The second was a new-build aircraft, based on the Model 4-D fuselage design, albeit shortened and narrowed. It was the result of a proposal by Travel Air engineers Herb Rawdon and Walter Burnham to develop a dedicated competition aircraft for the 1929 National Air Races. In June 1929, company president Walter Beech approved the construction of three aircraft for the competition, two were to be a new monoplane design, the Type R, and one was to be based on an existing Travel Air biplane design, modified for speed, which became the second Model 11. Designated B-11-D (construction number 1267, registration NR612K), the aircraft adopted the shorter wings, redesigned fin, and NACA-cowled Wright J-6-7 as used on X-6473. This second Model 11 was awarded airworthiness approval 2-399 on February 3, 1932.

==Operational history==
Union Oil sponsored Marvel Crosson's entry in the 1929 Women's Air Derby, and as the first competitor to file her race paperwork, she was assigned race number "1" for the event. While ferrying her Model 11 from Wichita, Kansas to the Derby start line at Santa Monica, California, Marvel had reported engine problems and had ordered a replacement. Unwilling to wait for the new engine to arrive from Los Angeles, Crosson decided to start the event with her original engine and meet its replacement in Phoenix, Arizona.

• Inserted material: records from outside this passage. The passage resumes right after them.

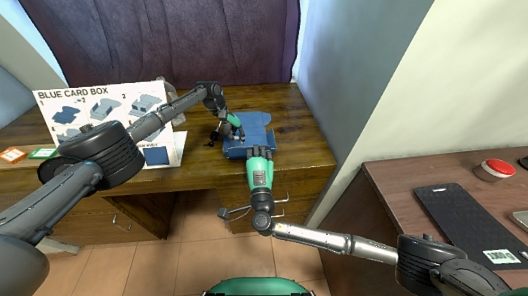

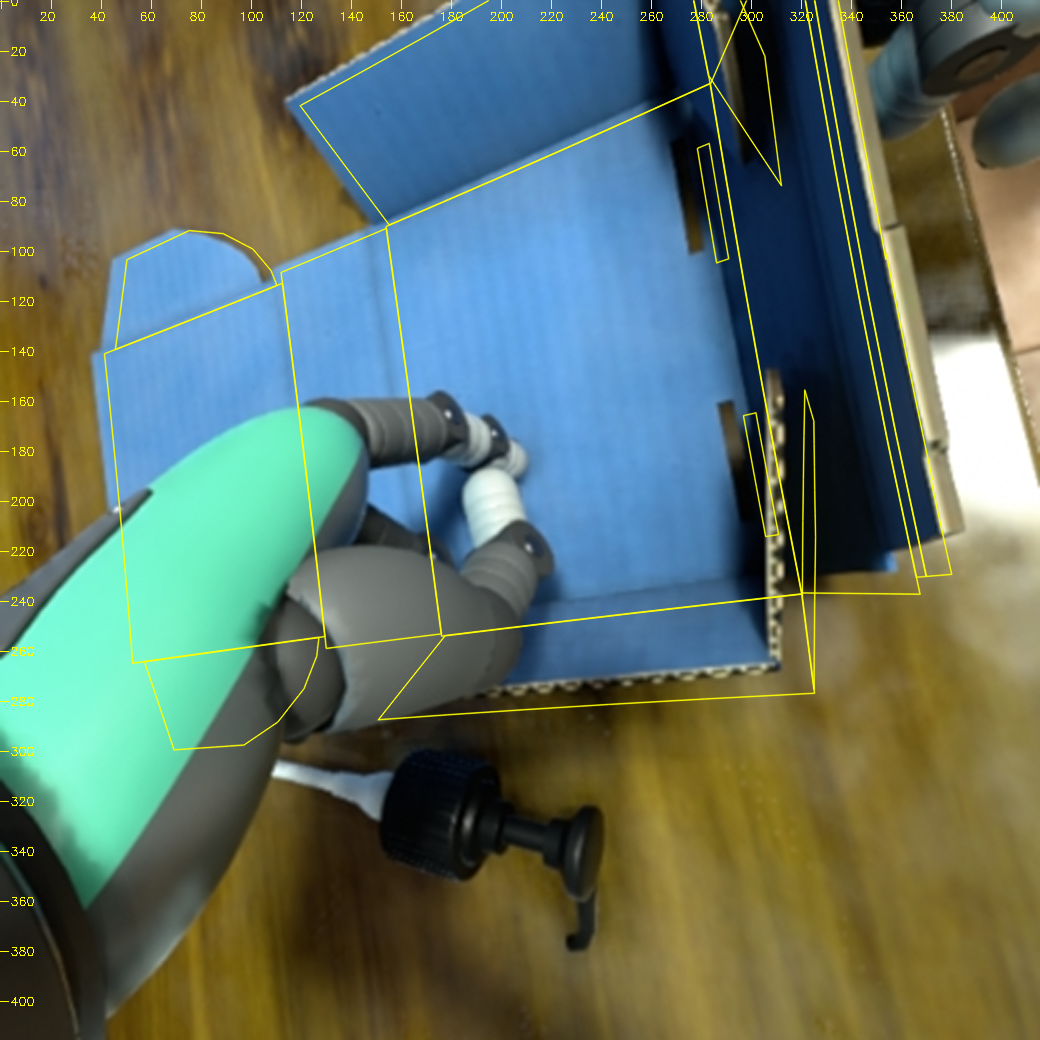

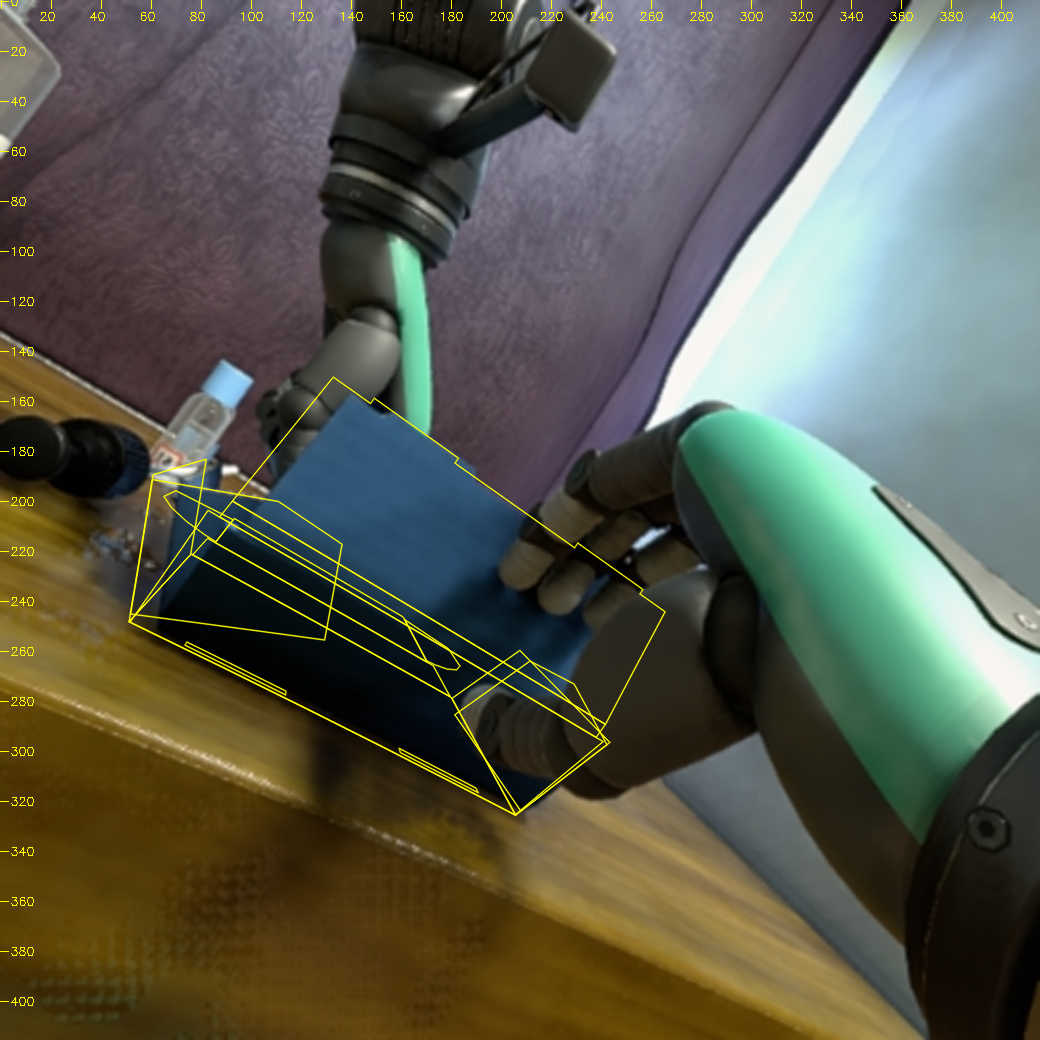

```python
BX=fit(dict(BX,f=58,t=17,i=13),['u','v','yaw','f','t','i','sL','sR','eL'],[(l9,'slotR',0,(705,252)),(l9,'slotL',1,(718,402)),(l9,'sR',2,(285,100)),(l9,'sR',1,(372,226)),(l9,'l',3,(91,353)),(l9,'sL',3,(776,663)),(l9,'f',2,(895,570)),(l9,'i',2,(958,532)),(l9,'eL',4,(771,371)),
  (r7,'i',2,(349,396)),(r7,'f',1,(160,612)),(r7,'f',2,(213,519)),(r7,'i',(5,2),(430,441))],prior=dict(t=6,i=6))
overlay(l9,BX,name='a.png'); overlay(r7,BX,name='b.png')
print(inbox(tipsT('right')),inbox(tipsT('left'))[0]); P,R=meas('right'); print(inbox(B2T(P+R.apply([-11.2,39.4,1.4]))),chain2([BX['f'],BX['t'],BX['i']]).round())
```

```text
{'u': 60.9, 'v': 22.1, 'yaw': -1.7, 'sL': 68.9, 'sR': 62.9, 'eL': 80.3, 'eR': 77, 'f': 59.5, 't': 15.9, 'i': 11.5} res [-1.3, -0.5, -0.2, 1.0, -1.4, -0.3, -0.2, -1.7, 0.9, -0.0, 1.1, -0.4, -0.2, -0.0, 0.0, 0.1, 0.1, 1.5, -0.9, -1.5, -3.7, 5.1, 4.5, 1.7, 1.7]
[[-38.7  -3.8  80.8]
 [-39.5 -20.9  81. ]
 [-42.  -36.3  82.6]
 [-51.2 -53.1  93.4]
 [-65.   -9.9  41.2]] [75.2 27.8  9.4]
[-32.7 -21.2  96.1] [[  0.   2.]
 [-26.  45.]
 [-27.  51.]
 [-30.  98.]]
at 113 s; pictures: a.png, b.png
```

August 19, the second day of flying, was to bring the competitors from San Bernardino, California to Phoenix via stops in Calexico, California and Yuma, Arizona. Crosson departed Yuma at 11:54 a.m., and never arrived in Phoenix. She had not reported any problems with the aircraft. As event officials traced her probable route, a six-year-old girl reported seeing a plane go down near Wellton, Arizona. The following day, a search party covered 100 sqmi on horseback on the banks of the Gila River. Searchers found the wreckage of the Model 11 in a ravine, and Crosson's body 100 yd away. She was wrapped in her partially-opened parachute, suggesting that she had stayed with the aircraft too long before bailing out. The cause of the accident was never determined. Theories put forward included sabotage by someone unhappy to see women flying, and carbon-monoxide poisoning, as Louise Thaden had been almost overcome by exhaust fumes in her similar Travel Air on her way to the Derby.

The second Model 11 had started tests the day before Crosson's accident, but suffered a mishap of its own. While mechanics tested the throttle, the engine backfired and set fire to the nitrate-doped wings. Fortunately, another set of wings was under construction, but the incident delayed NR612Ks departure for the races. William H. Emery flew it to fourth place in its class in the Portland-to-Cleveland race. Ira McConaughey then flew it to fourth place in the "Australian pursuit" event at Cleveland.

Following the 1929 National Air Races, NR612K underwent further modifications, including a new forward fuselage, revised undercarriage, and a turtledeck that faired in the rear cockpit. Still later, the wingspan was further reduced. The aircraft remained on the FAA register until February 1956.

==Notes==
===Bibliography===
- "Aircraft Inquiry"
- Blair, Margaret Whitman (2006). "The roaring 20 : the first cross-country air race for women"
- Burghy, Rebecca (2023). "The Adventures of Marvel Crosson"
- Jones, Callie (2023). "Museum shares stories of pioneering female aviators"
- Juptner, Joseph P. (1962). "U.S. Civil Aircraft Vol. 9 (ATC 801-817)"
- Pelletier, Alain J. (1995). "Beech Aircraft and their Predecessors"
- Phillips, Edward H. (1994). "Travel Air: Wings over the Prairie"
- Simpson, Julie (2020). "Star of the Clouds"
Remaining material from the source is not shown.